The following story was kindly brought to my attention by Ariella Kimmel of the Canadian Federation of Jewish Students. It’s an object lesson in the totalitarian mindset which has taken hold of too many anti-Zionist activists - the same activists who shriek the words “free speech” when their own views are confronted.
The story comes from the University of Ottawa:
A Jewish student group at the University of Ottawa says it was snubbed because of its “relationship to apartheid Israel” when it approached a student-funded social justice group to promote an event.
Hillel, which is part of an international network of Jewish student associations, asked the University of Ottawa Public Interest Research Group (OPIRG) for help to publicize a Nov. 20 speech given by the head of a Ugandan group working on sustainable development projects in the African Jewish community.
Hillel organizers didn’t get a response to their request before the event, but later received an e-mail from the board of directors at the research group, saying it had researched Hillel and decided that though the event “seems very interesting,” the board of directors had decided not to endorse or promote it.
“This decision was made because your organization (Hillel) and its relationship to apartheid Israel,” said the e-mail. “Zionist Ideology does not fit within OPIRG’s mandate of human right’s (sic), social justice.”
Public Interest Research Groups have been created on campuses across North America since they were founded in 1971 by political activist Ralph Nader. The University of Ottawa’s was created by a student referendum in 1977 that gave the group 75-per-cent support.
It is funded almost exclusively by a $3.38 annual levy on each student. It is involved in issues ranging from animal rights to lowering tuition and raising awareness of fair trade. Its mandate is to “bring together and build upon a broad-based community dedicated to social, economic, and environmental justice.”
The group was the only campus organization to respond to Hillel’s request to promote its event “in such an interesting way,” said Raphael Szajnfarber, the president of Hillel Ottawa, which has members at the University of Ottawa, Carleton University and Algonquin College.
“It’s very disappointing to see a response like that,” he said. “We were also a little bit shocked that they would take such an explicit position.”
“There’s the blanket definition of Zionism as a negative thing,” said Mr. Szajnfarber, a fourth-year public affairs student at Carleton.
Hillel believes in “Israel’s right to self-determination, also known as Zionism,” he said.
“Hillel gets about $2,400 a year from the student associations at Carleton and the University of Ottawa. OPIRG gets much more than that. All students have to pay the levies, but OPIRG doesn’t treat all student groups the same way,” Mr. Szajnfarber said.
“Essentially, they have singled us out for our values. We have a problem with that,” he said. “Many students might find that problematic.”
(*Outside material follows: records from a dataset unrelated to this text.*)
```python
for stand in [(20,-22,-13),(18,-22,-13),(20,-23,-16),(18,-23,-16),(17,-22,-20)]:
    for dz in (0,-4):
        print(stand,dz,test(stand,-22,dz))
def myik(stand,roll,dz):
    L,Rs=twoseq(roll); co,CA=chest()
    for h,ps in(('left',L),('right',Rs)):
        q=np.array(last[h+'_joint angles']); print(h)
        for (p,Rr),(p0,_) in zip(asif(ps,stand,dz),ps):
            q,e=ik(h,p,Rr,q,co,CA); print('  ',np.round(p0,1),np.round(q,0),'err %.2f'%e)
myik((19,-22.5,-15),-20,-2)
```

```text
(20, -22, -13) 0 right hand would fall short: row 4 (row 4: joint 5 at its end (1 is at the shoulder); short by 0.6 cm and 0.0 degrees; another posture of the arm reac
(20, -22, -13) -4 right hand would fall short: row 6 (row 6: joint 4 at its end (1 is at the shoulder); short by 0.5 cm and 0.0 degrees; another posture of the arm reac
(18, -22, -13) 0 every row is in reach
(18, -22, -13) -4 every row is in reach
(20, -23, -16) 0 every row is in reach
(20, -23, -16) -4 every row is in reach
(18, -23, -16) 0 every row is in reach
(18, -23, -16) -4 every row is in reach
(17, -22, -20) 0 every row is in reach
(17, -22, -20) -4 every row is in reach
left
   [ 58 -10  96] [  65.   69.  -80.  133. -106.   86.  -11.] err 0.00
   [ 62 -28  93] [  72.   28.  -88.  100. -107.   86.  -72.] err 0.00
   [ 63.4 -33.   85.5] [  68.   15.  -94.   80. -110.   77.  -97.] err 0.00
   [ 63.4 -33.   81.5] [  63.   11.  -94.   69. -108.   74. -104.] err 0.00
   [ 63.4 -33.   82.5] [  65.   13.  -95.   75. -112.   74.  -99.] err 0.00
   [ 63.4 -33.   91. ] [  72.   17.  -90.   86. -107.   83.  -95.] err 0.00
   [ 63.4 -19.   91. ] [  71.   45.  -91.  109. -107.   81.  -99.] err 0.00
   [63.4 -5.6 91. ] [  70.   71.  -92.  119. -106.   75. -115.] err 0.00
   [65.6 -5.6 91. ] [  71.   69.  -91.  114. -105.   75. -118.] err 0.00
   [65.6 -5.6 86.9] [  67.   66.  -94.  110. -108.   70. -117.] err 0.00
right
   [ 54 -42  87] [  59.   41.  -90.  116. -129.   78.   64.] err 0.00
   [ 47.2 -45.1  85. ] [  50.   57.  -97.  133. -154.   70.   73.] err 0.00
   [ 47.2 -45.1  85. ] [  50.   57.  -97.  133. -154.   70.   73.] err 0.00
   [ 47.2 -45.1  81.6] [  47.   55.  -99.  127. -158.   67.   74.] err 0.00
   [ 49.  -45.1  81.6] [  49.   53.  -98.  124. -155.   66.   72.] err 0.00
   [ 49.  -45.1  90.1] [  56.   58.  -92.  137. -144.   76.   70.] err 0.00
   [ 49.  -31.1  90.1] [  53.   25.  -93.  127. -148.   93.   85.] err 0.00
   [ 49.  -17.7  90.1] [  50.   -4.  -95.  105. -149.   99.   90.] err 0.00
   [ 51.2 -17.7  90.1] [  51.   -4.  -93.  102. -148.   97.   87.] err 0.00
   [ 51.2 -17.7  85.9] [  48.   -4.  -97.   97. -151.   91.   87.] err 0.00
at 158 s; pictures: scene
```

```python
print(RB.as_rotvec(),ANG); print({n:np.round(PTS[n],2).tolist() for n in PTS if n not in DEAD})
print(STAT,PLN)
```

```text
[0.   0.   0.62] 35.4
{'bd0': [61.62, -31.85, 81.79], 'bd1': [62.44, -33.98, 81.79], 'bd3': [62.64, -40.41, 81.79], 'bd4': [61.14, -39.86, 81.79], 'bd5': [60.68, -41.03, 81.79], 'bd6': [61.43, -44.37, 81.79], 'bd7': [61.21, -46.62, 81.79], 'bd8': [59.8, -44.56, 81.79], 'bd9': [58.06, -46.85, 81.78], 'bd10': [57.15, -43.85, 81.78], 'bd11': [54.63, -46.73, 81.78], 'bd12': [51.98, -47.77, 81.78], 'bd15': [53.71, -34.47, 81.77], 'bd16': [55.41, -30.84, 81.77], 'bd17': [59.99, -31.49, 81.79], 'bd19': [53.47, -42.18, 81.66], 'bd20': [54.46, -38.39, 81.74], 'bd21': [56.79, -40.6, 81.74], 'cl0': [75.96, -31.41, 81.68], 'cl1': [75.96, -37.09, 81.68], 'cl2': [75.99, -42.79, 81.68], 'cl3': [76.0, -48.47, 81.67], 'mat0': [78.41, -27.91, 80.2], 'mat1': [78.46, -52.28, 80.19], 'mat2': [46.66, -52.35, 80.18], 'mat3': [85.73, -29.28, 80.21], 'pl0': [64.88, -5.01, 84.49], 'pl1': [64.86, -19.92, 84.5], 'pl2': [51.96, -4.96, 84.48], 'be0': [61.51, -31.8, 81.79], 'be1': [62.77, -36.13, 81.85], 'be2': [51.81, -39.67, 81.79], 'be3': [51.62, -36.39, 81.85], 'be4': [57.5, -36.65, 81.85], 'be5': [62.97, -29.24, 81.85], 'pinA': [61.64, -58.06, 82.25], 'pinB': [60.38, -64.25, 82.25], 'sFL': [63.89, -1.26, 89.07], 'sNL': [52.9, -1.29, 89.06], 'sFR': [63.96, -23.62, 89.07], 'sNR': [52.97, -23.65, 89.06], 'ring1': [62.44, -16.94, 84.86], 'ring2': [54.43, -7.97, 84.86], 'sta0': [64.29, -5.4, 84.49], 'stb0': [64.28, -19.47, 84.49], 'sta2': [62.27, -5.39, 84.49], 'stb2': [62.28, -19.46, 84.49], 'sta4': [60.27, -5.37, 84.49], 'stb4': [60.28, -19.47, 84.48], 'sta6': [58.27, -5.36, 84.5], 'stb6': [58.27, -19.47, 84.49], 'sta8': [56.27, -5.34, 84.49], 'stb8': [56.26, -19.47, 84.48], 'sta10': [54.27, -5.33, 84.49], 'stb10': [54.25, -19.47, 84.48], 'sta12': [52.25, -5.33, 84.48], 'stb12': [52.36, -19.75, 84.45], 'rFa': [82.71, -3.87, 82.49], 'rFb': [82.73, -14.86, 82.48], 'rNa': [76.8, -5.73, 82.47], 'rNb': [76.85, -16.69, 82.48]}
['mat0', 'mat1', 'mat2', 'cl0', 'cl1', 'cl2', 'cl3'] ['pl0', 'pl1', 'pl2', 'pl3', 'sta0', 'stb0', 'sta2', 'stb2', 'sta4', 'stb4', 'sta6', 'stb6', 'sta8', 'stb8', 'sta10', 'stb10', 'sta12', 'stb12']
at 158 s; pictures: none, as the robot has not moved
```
Hillel sponsors a number of events of interest to students outside the Jewish community, he said. Recently, for example, the group sponsored a talk by Rabbi Steven Greenberg, an openly gay Orthodox rabbi, and another by Andreas Pretzel, who was in Ottawa to to talk about the persecution of homosexuals in Germany.
In an e-mail response to the Citizen’s request for an interview, a member of the research group’s board of directors, identified only as “Daniel,” said the group’s board will meet tomorrow night and will have a response available on Thursday.
The board does not have a chair and makes its decisions based on consensus.
“Our position is outlined in that e-mail you have,” he wrote.
Mr. Szajnfarber said Israel Siriri, the speaker Hillel was promoting, was to speak about schools that fed and educated 500 Jewish, Muslim and Christian children studying together.
“It’s a success story” he said. “We felt that it would have interest beyond Jewish students.”
Mr. Szajnfarber said he doesn’t want to link the research group’s e-mail with the campus political correctness controversy that erupted last week when the Carleton University Students’ Association voted to drop cystic fibrosis as the beneficiary of its annual Shinerama fundraiser to look for a more “inclusive” cause.
“I would call it political incorrectness,” he said of the research group’s e-mail. “If that’s politically correct, it’s unfortunate.”


I hope those University of Ottawa students riot in the street. Heads should role at the university, the student union, and this group (whose name I shan’t give the dignity of acknowledging) which holds discrimination within its mandate.
Fight on, Jews and liberty-minded people at the University of Ottawa, fight on.